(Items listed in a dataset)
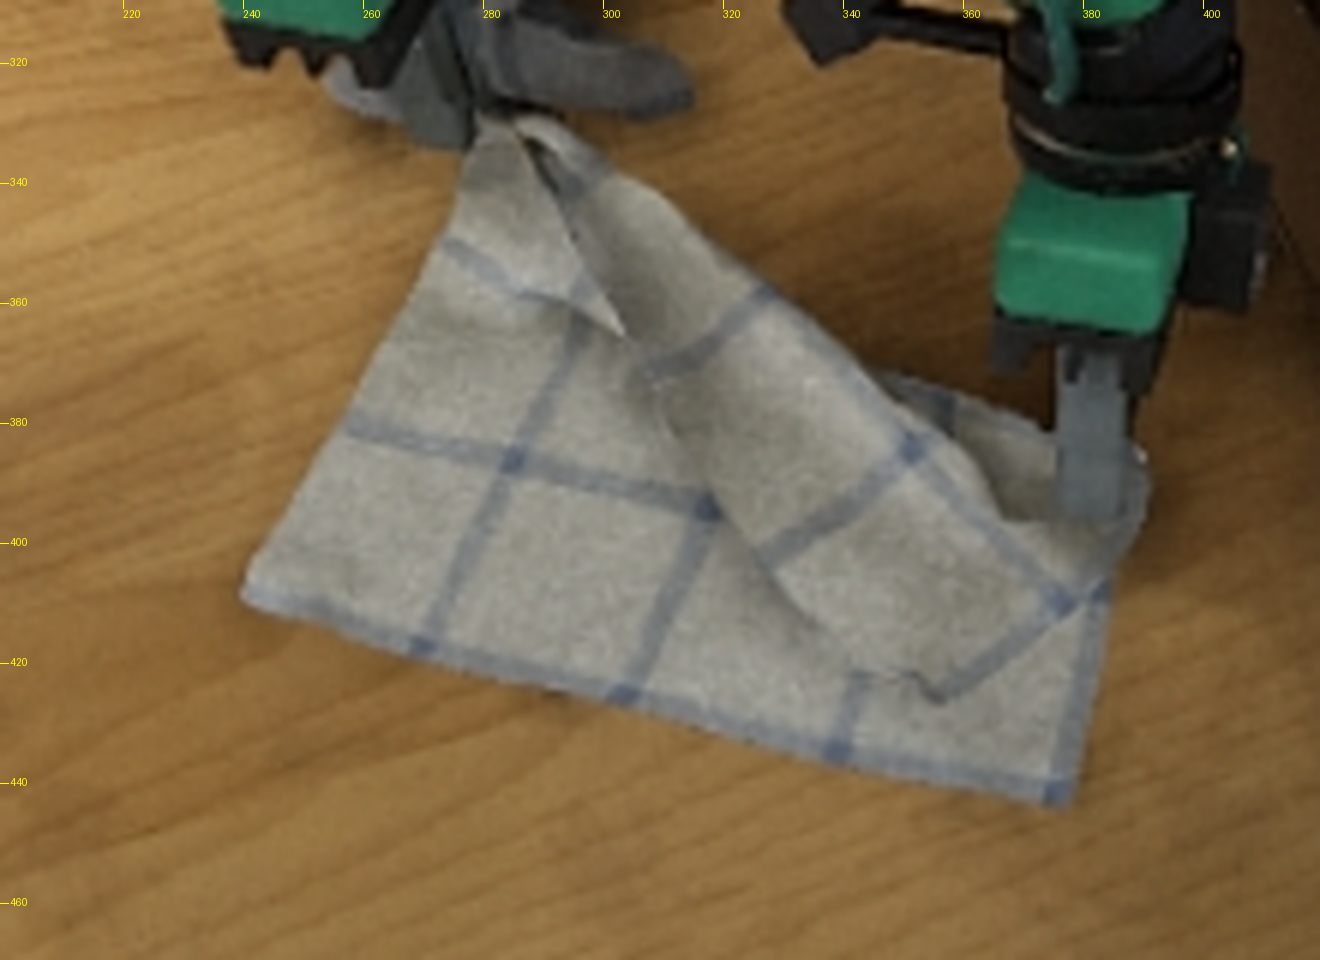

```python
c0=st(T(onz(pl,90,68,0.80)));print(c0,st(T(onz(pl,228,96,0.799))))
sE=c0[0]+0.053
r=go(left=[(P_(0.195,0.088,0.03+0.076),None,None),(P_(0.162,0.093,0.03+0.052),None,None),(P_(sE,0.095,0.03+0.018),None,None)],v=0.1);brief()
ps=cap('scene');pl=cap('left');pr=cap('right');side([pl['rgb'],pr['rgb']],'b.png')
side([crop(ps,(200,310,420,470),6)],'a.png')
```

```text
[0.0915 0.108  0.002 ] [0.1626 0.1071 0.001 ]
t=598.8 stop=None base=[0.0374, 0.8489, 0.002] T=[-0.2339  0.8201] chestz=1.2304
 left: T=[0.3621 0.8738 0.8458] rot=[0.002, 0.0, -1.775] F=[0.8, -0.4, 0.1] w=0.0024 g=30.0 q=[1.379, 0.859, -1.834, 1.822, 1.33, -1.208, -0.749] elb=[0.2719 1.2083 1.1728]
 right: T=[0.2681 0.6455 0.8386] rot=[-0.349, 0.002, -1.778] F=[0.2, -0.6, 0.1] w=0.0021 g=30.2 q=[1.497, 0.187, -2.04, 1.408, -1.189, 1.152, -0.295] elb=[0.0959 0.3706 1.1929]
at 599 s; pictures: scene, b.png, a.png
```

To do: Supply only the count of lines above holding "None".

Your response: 2